Another character, Jon Snow, is the bastard son of Edard Stark.  He is sent to 'the Wall' but eventually becomes a leader.  His younger sister and brother in the meantime are having adventures of their own.  The younger brother early on, catches Cersei and her brother in flagrante delecto and is tossed from a tower with no memory of what happened and paralysed.  His sister, who wants to be a warrior, ends up alone after her father's death and abducted by reprobrate who plans to sell her off.  They begin to form a strange alliance on their journey and this is another sub plot.  The middle sister, Sansa, becomes a major character and is meant to be married to the horrid Joffrey but, when he chooses another bride, is instead later married to Tyrion Lannister, the dwarf, for whom she cares not at all.

She is rescued after Tyrion is accused of Joffrey's murder by Petyr Baelis, the Machiavellian character of the series.  He, no doubt, has plans to make her Queen of his own kingdom when he finds one.  He is an incredibly polished devious man who represents the higher public servants of the world everywhere.  He schemes and manipulates right down to telling whores how to do their job.

In fact there are many sub plots and major plots but they are beginning to come together.  Nonetheless they are often glued by grisly deaths.  Lesser characters in the series all have complexity and add considerable weight to an extraordinary plot.  Each scene is meticulously put together from the costumes, the fabulous sets and lighting to create mood and ambience.  Never in my mind has there been a more perfect show.  I doubt there ever will be again.

Did I mention there are dragons?  Daenerys is also known as Kaleeshi, 'the mother of dragons' and these, the wolves of Northfell and the Wildlings make up the only supernatural parts of the show.  None is overdone so the sense of realism prevails. 

Am I raving?  Those of you who watch it know I'm not.  Those who don't watch it have the pleasure of discovering that I'm not.

It is like a modern version of Shakespeare, but his Globe Theatre is the Media and the best artisans of their time are his producers and actors.  If he were alive today he would be glued to his television set and waiting for the next episode.  In this show I'm sure he would have felt he had found his peers.

I salute the author of the books on which the series is based, George R.R. Martin.  Perhaps his double, middle initials give a hint to the fact that he likes to make things complex.  Whatever the reason I am in awe of him.

I also salute two masters of film making in David Benioff and D.B. Weiss.  The latest issue of Vanity Fair calls this show the best television series ever made.  That is high praise from the highly respected News Journal.  However it is its fans all over the world that prove that quality still wins over crass.  In the sit-com "The Big Bang Theory", which I confess to liking immensely, even Sheldon has something to say about it.  "How good is "Game of Thrones"," he enthuses.  From this shows producers, through him, comes high praise.

It is almost sad to watch the best television you are ever likely to see.  At the same time it would be worse if it had not come about.  What it shows is that the media is still capable of reaching beyond it's last best to further better itself.  It is an analogy to the human race.  We are always capable of going one better and to grow.  It is heartening to know.

I had been beginning to feel that technology was marking the end of the evolution of the human race but perhaps I am wrong.  We are still  progressing.  There is not much new technology in "Game of Thrones" in respect to special effects.  It is simply the marriage of great talent with television.  In the game of life, it seems, the human mind is still capable of originality.  That gives me hope when I had begun to think humans were running out of initiative in the face of massive technological revolution.

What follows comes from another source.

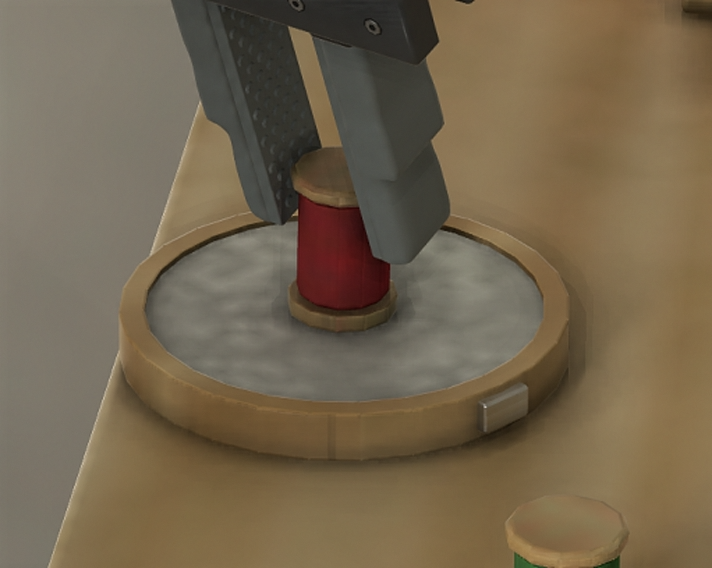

Long may our minds reign supreme above technology.  In my 'game of thrones' I fear the day technology is incorporated in the human minds.  Technology is there for us to use and must be kept in its place.  The greatest power of all rests with us and our minds and of what they are capable.  They are our greatest kingdom.

END






Tuesday 3 June 2014

MANNERS

The Absence of Manners 

 'Manners' is a most misunderstood concept.  It is not the same as 'etiquette', which is culturally accepted modes of behaviour such as laying a knife to the right of a plate and a fork to the left.

In some cultures it is considered good etiquette to belch after a meal to show satisfaction.  Thank goodness it isn't in Western Society, not that it stops some people.  Blowing your nose at the table is also anathema to me.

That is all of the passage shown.